- Developer(s): Milestone S.r.l.
- Publisher(s): Black Bean Games
- Platform(s): PlayStation 2, PlayStation 3, PlayStation Portable, Windows, Xbox 360
- Release: EU: 29 May 2009;
- Genre(s): Racing
- Mode(s): Single-player, multiplayer

= SBK-09: Superbike World Championship =

2009 video game

SBK-09: Superbike World Championship is a motorcycle racing game developed by Milestone S.r.l. and published in 2009 by Black Bean Games for the PlayStation 2, PlayStation 3, PlayStation Portable, Windows and Xbox 360, the same platforms as its predecessor, SBK-08: Superbike World Championship.

==Reception==
SBK-09 received mixed reviews, with a Metacritic average of 71% on the PS3 and 70% on the Xbox 360.

IT Reviews praised the game's accessibility and its appeal to both novice and hardened racers.
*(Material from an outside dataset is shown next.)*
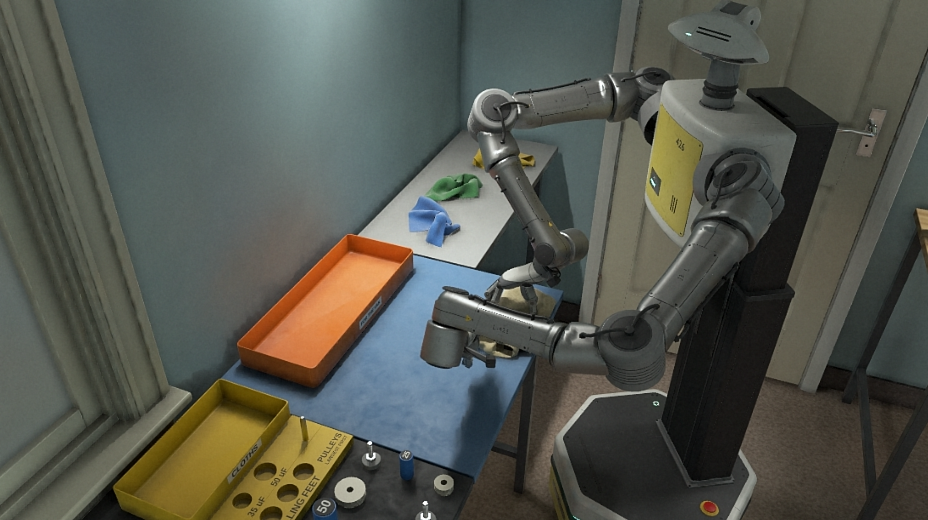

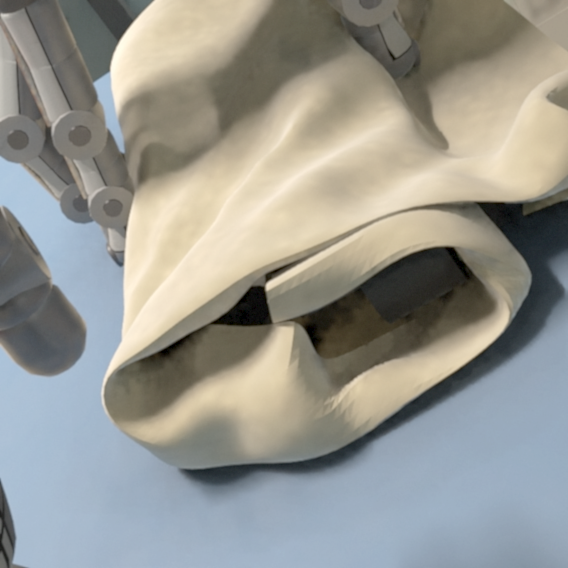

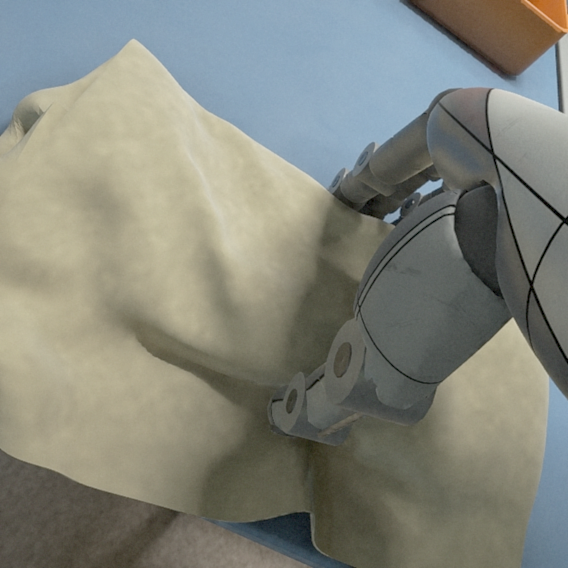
The review said, "The medium skill settings represent a suitably measured challenge to the average gamer, with reasonably realistic but not punishing bike physics. Crank it up to the top level, however, and the bike becomes very demanding, requiring a feel for proper braking and accelerating techniques."

Xbox World 360 magazine in the UK commented that SBK-09 was "Impressive - as long as you don't expect a massive evolution of last year's game".

IGN disagreed and said, "SBK-09 is a flavourless affair with a personality like an R&B’ing Joaquin Phoenix. It feels very much like a game for sim-nuts."